Я вернулась к Скардену, стоящему возле своей клетки.
— Маккей передает тебе привет.
Судя по всему, мое заявление не произвело впечатления на Скардена.
— Как я тронут. Он не говорил, что задолжал мне сорок баксов?
— Нет.
— Наверное, бедняга совсем выжил из ума, если он у него, конечно, когда-нибудь был.
— Чего ты хочешь, он же перенес сердечный приступ. — Меня всегда поражала трогательная забота, которую проявляли друг к другу надзиратели старой закалки.
Я решила перейти к делу и притвориться, будто собираюсь отвести Фентона на свидание. Я даже не собиралась объясняться, поскольку никогда не утруждала себя подобными вещами.
— Где Фентон?
— У него заболел живот, — ответил Скарден. — Он тебе нужен?
— Да.
— Мендеро, кореш Фентона, с которым он ходит в качалку, — сказал, что ему стало совсем плохо. Он стонал и корчился. И его отправили в лазарет. Если не обнаружат рак или перитонит, то скорее всего всучат какую-нибудь пилюлю, и он вернется в камеру. Детишки на Хэллоуин и те не получают столько леденцов, сколько мы скармливаем этим выродкам.
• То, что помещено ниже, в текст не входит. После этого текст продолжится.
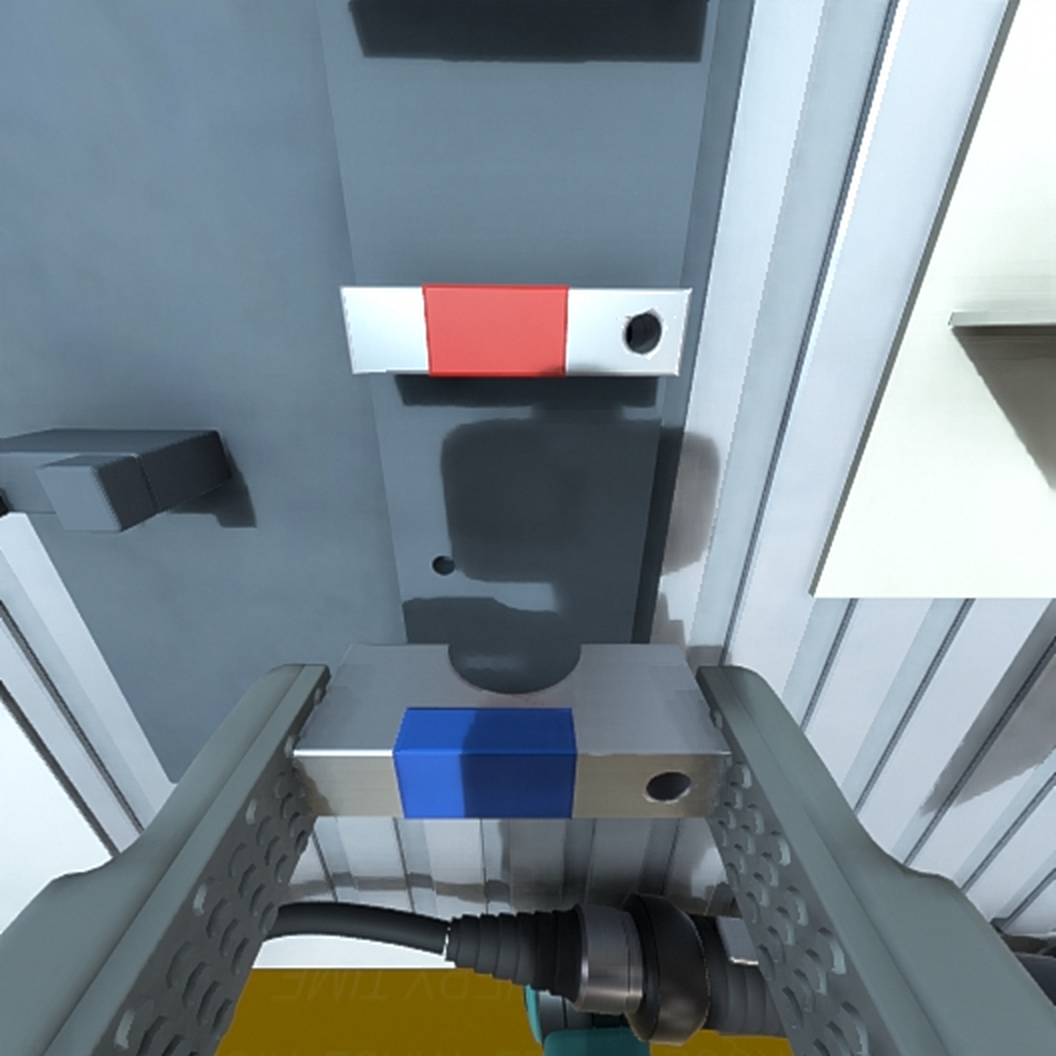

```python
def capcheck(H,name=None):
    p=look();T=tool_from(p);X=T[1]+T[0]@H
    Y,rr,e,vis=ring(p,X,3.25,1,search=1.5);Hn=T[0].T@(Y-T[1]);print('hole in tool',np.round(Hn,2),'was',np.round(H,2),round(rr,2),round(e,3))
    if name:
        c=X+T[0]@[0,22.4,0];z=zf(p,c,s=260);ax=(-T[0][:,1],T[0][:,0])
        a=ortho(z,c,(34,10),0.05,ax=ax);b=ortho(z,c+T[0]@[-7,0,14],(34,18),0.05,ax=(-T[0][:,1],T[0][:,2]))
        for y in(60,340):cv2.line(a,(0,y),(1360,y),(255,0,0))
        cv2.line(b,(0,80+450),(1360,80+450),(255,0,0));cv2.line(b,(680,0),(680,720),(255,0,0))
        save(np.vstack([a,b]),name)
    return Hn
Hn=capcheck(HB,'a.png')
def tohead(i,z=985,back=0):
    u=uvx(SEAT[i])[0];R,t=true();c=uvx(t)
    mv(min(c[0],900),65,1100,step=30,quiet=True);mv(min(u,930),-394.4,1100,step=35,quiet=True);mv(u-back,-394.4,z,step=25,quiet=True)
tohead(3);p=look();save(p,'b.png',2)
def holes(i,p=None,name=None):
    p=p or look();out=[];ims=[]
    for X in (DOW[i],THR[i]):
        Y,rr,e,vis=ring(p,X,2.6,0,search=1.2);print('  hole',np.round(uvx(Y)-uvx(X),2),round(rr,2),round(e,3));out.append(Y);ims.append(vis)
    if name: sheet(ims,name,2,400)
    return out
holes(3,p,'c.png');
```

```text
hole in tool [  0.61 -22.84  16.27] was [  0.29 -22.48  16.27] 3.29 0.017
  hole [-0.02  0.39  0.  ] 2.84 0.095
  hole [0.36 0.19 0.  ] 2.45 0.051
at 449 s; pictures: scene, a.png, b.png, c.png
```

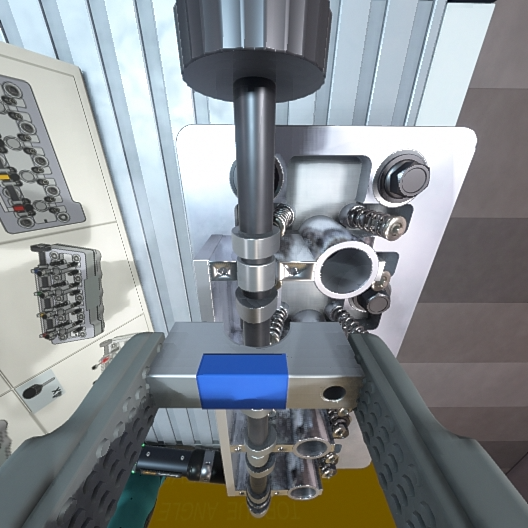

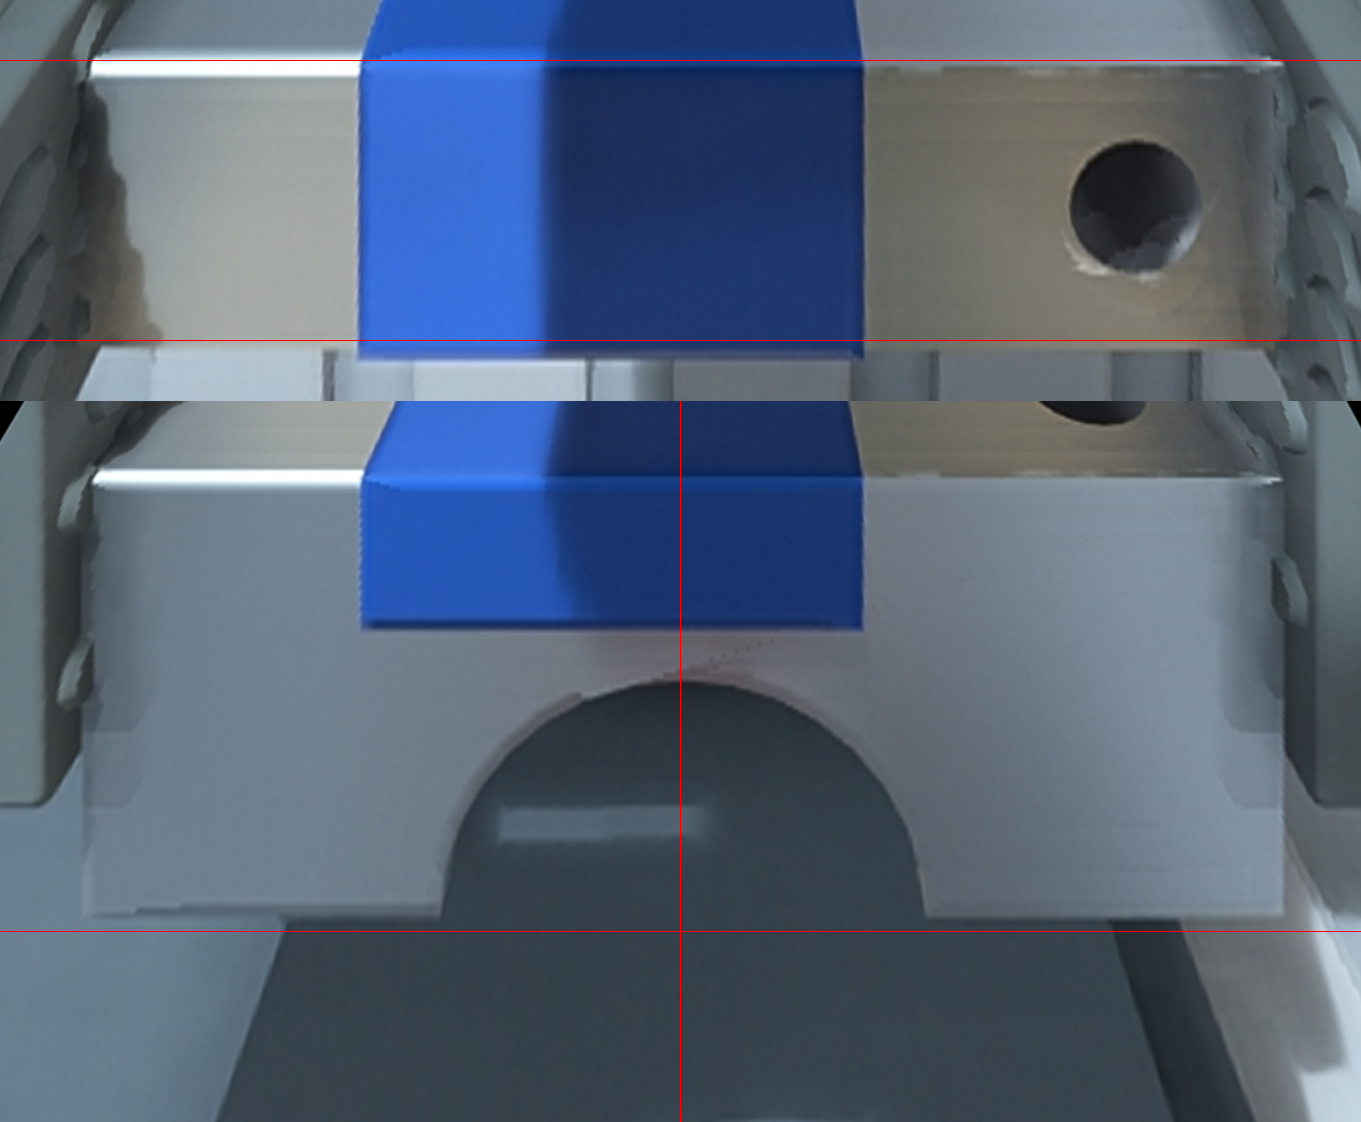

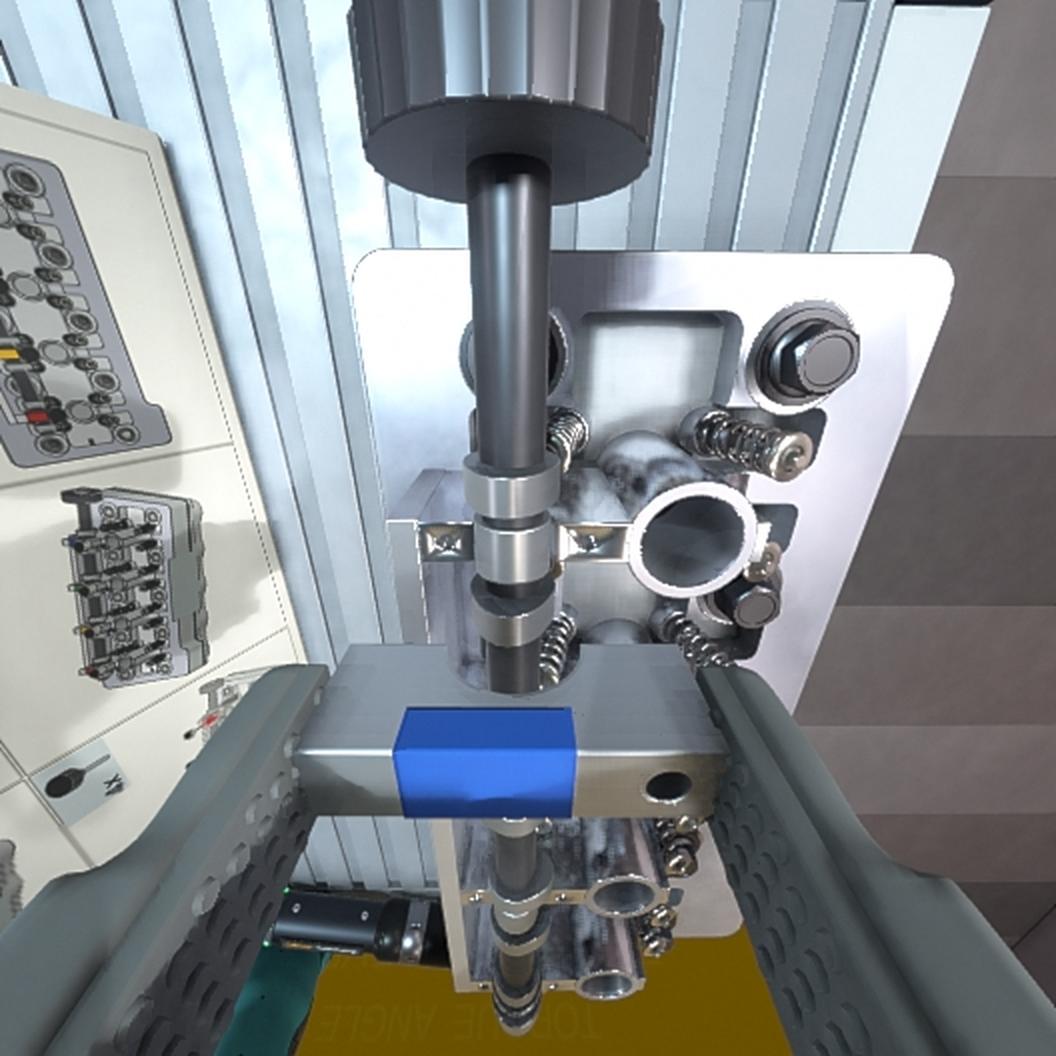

Я прекрасно знала об этом, потому что сама раздавала им таблетки. Красные, синие и зеленые пилюли в маленьких картонных стаканчиках.
— Спасибо. — Я махнула рукой на прощание.
Уходя, я начала вдруг сомневаться, что у меня хватит мужества выполнить задуманное. Отказаться проще всего. Перенести на другой раз, когда вновь представится возможность. Но пока у меня все так легко получалось, что я невольно почувствовала себя неуязвимой. Боялась, что если сейчас откажусь от своего замысла, то это чувство уже не вернется ко мне. Я направилась в блок «Б».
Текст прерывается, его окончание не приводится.